Le titre français du drame de William Nicholson — Ce qui nous sépare (Hope Gap) — évoque admirablement bien l’abime qui s’est peu à peu creusé entre Edward et Grace. Une réalité qui devient à ce point insupportable pour lui qu’il décide de la quitter après 29 ans de mariage. Rien de bien neuf, mais le film est merveilleusement interprété par Bill Nighy et Annette Bening, magistrale en femme trahie dont l’amertume et le fiel submergent son mari et leur fils Jamie.
Le couple habite depuis toujours Seaford, bourgade sur la côte sud de l’Angleterre. Prof d’histoire introvertie, Edward se mure dans un silence pensif pendant que Grace, qui travaille sur une anthologie de la poésie, l’assaille de ses questions. L’extravertie un peu excentrique et croyante cherche à le provoquer pour qu’il sorte de son apathie. Ils ne sont manifestement plus faits l’un pour l’autre. L’ont-ils d’ailleurs déjà été ?

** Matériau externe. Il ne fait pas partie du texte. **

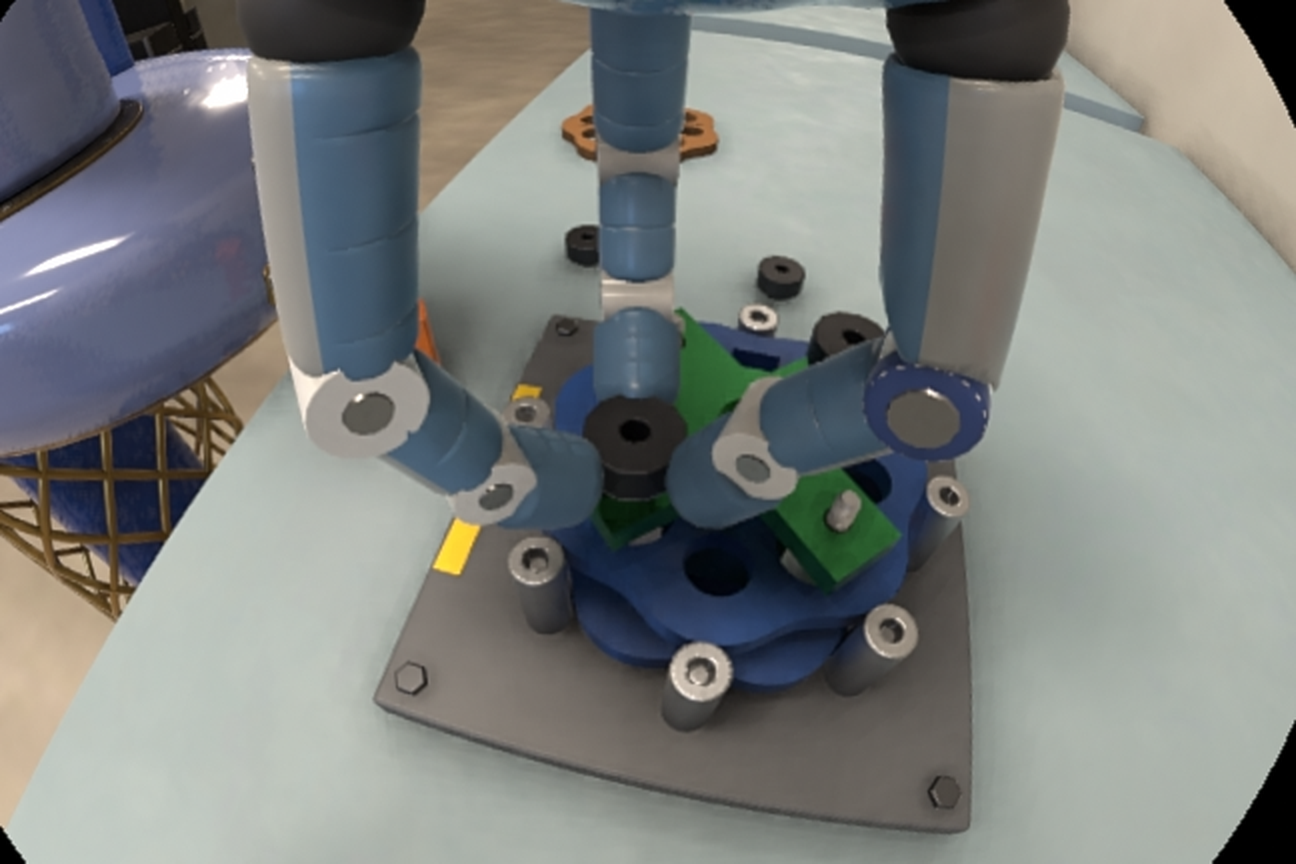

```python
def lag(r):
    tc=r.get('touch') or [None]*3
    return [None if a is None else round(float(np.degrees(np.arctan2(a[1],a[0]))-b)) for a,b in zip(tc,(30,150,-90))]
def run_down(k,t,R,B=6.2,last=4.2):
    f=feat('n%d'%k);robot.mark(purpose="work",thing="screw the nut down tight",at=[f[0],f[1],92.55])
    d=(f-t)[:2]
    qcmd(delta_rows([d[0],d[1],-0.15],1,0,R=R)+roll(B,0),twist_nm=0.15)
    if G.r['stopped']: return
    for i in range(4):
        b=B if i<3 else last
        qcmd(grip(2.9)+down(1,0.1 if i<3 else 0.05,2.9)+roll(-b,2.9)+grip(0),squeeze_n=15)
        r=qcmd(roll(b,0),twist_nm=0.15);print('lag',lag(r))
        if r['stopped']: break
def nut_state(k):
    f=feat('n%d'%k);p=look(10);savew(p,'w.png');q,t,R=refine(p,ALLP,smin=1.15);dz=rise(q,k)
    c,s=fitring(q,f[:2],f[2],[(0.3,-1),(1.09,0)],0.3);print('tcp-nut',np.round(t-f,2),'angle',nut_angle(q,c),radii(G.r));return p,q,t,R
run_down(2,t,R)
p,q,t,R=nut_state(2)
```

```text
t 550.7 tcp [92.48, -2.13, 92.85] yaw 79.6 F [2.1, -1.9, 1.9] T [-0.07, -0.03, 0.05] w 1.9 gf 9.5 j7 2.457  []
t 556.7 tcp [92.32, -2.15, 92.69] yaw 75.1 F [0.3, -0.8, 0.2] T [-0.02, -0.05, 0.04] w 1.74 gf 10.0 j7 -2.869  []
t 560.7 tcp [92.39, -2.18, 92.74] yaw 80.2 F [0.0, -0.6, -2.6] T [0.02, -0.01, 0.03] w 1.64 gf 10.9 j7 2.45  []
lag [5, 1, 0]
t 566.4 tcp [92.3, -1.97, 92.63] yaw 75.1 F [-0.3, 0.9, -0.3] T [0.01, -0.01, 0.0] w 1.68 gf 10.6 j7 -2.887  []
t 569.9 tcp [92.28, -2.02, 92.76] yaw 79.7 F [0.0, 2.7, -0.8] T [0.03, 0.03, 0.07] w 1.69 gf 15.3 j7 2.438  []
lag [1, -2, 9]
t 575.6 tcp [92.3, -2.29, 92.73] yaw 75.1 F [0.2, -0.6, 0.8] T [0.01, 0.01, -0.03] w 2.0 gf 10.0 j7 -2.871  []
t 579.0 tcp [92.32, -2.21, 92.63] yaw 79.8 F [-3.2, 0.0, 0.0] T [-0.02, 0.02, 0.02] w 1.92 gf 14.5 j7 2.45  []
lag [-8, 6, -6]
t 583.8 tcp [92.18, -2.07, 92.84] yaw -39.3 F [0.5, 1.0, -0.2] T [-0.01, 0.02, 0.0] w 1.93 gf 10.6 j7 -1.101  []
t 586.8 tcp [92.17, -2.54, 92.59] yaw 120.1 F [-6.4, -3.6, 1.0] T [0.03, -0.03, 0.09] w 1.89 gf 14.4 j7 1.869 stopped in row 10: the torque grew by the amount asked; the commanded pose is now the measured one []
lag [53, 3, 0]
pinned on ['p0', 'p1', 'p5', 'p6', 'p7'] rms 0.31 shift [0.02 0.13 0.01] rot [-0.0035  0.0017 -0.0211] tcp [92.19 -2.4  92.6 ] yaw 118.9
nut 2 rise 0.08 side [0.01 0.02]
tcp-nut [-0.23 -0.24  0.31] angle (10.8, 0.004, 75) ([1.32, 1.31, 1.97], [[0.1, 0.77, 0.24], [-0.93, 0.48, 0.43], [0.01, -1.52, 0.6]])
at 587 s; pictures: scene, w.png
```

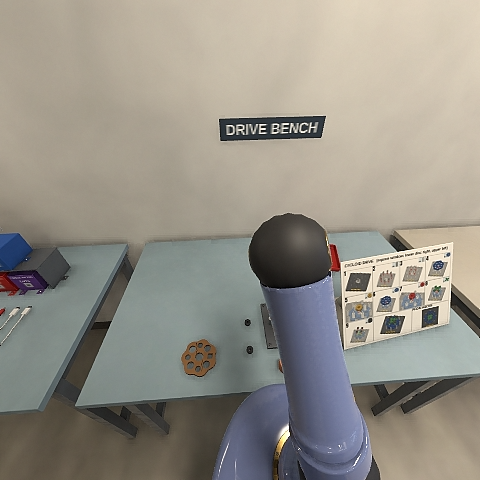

Edward convoque Jamie (Josh O’Connor, vu dans Seule la terre au cinéma et dans The Crown à la télé) à la maison pour la fin de semaine. Lorsque Grace revient de la messe, l’homme déballe son sac. Il a l’impression de ne jamais trouver grâce aux yeux de sa femme, se sent constamment gauche. Pendant cette relation toxique qui l’empoisonne peu à peu, Edward est tombé amoureux d’Angela, la mère d’un de ses étudiants. Bref, il la quitte. Avec effet immédiat.Grace est anéanti par le choc (Jamie, un garçon sensible, aussi). Son monde s’effondre. Puis vient le déni. Et le chantage émotif. Manipulatrice, Grace s’accorde toutes les bassesses pour empêcher la fin de son mariage…
William Nicholson s’est surtout démarqué comme scénariste de films à grand déploiement (Gladiateur, Les Misérables, Mandela : Un long chemin vers la liberté, etc.). Dans le registre de l’intime, sa proposition ne se distingue pas outre mesure de quantité de longs métrages sur la rupture et de ses contrecoups.
Nicholson a réalisé de véritables efforts cinématographiques, notamment sa façon inspirée de magnifiquement filmer les côtes anglaises (à la Broachurch), accompagnée d’une superbe musique instrumentale au piano d’Alex Heffes, avec qui il a travaillé sur Mandela. Il a aussi un indéniable sens du détail signifiant (ce qui est plutôt rare). Sa direction d’acteurs s’avère à la hauteur.
Malheureusement, il ne réussit pas à nous faire oublier qu’il s’agit d’une adaptation de sa pièce The Retreat from Moscow, inspirée par la séparation de ses parents après 33 ans de mariage. Le premier acte est d’ailleurs un presque huis clos se déroulant dans la maison familiale.
Jamie, son alter ego, se révèle presque invisible. Son rôle, au propre comme au figuré, devient plus important alors qu’il sert, en quelque sort, de médiateur entre ses parents. Mais il se retrouve coincé entre le marteau et l’enclume.
Et Grace martèle sans cesse. Le spectateur peut comprendre sa douleur, mais difficile de s’identifier à cette femme contrôlante, castratrice et mesquine. À l’inverse, Edward se révèle tellement fade… Une chance qu’il y a Jamie. Les quelques scènes tournées au travail et avec ses amis donnent de l’oxygène.
Ce qui nous sépare n’incarne peut-être pas le film idéal à visionner si le confinement a ébranlé votre couple. Ou peut-être que si. Ce drame tend un miroir sur la vie à deux. Ou se transforme en fenêtre pour les célibataires sur ce qui peut les attendre...
Ce qui nous sépare est disponible en français et en anglais sur Apple TV et en version originale sur certaines plateformes, dont Vidéotron et Cogeco.